Pooh-poohing the reality of the great difficulty in protecting intellectual property rights in the dawning digital age won't solve the situation, and if you think I am defending the status quo, you misunderstand me. Ultimately, is suspect that the whole concept will have to undergo a fundamental paradigm shift brought on by technology. In 20 years time, I wouldn't be surprised if the ideas of an "original" and a "copyright" are seen as archaic, but I don't know where that will leave artists.

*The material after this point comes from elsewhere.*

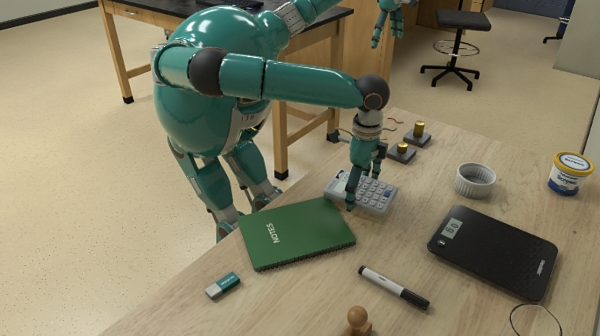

Actually, I need to come a little bit cleaner about the "zero-degradation" concept. While a CD-R should, in theory, be a 'bit-perfect' copy of the CD, I in fact do find small listening differences between original CDs and copies I burn. I do not know how to explain this, as a dropped bit here or there shouldn't be audible as an overall change. I might attribute this to something having to do with the playback optics' ability to read a CD-R accurately compared to a real CD. When I auditioned the Marantz CDR-500 vs. the HHB CDR-830 (which I bought - see the archived article in my threads), I found the HHB to not only outperform the Marantz with analog sources, but also to my surprise on digital dubs, all using the same blank media and playback reference system, leading me to wonder whether the HHB had a superior burning laser (which might result in CD-Rs with better readability). Jitter isn't a factor until the bits are transduced by the DAC, and so shouldn't affect the digital dubs (and indeed, I haven't found that my otherwise effective jitter-reduction box has any influence on the finished product when inserted for digital dubbing). But in general, with revealing source material, I do hear very slight reductions in transparent clarity, HF extension, tonal color saturation, microdynamics, soundstage separation, image body, and background 'blackness', when A-B'ing a copied track against the original (or put another way, the copy sounds a little veiled, thin, flat, and lacking in life by comparision). Subtle differences, to be sure, but I believe real, though I haven't performed blind ABX tests or anything. But again, I do not know if these differences are to be found in the encoded data itself, or are an artifact resulting from transcription difficulties. Anyway, for now the upshot is that the original still sounds best by a small margin in the reference system, though it makes no difference in my car, and is not enough to dissuade me from playing my custom comp's at home either ('course, most of my source material tends to be analog, making this an oft-moot question).